El escenario se enriqueció con su troupe acostumbrada, aunque con algunas incorporaciones. Pancho Varona, bajo, guitarra y voz; Antonio García de Diego, teclados, guitarras y voz; Jaime Asúa, guitarras eléctricas y acústicas; Pedro Barceló, batería, y Josemi Sagaste, saxo, flauta, clarinete, teclados y percusión. La voz femenina esta vez salió de la garganta, del cuerpo y del alma de Mara Baros, que interpretó con notable despliegue de sensualidad “La canción de las noches perdidas”.

“500 noches para una crisis” es el título de la gira, con la que Sabina nos visitó bajo el pretexto de celebrar los 15 años de ese álbum de los 19 días y 500 noches. Y todo fue fiesta. Una fiesta que se fue extinguiendo dando lugar al deseo de que pronto regrese con sus felonías y sus amores que matan.

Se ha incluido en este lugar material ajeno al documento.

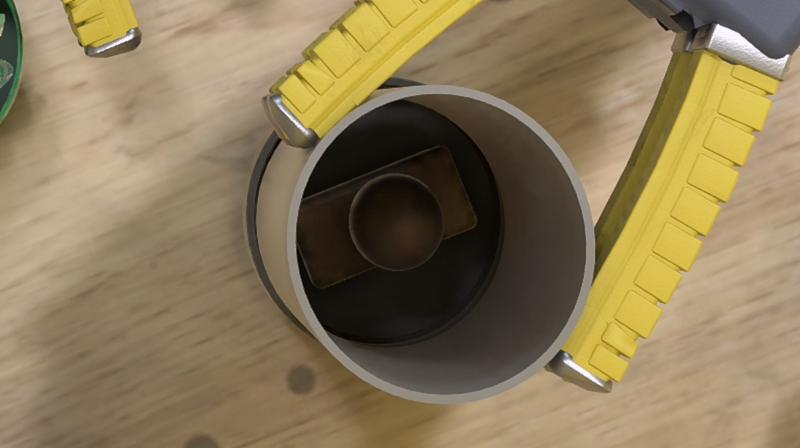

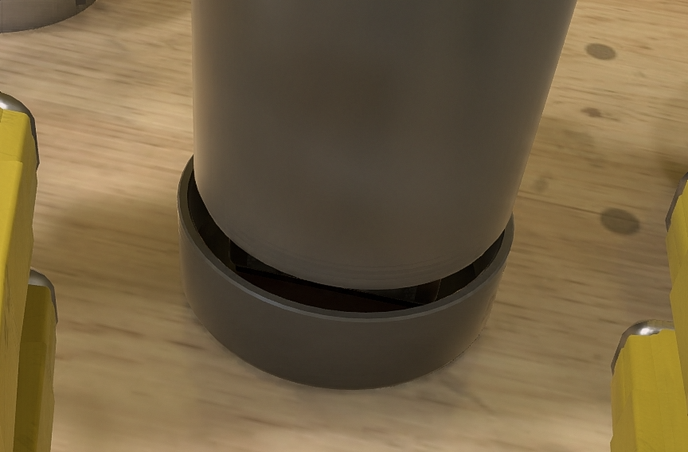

Siempre es una aventura ir a escuchar a Sabina. Sea pagando la entrada más cara o colándose; sea en plan de cena con velitas para dos o llevando a nuestra hija quinceañera (la edad de “19 días...”) . Sea de una manera y otra, o de ambas, siempre es una aventura ir a escuchar a Sabina. Ese calavera vestido de verde que esta vez nos trajo la primavera.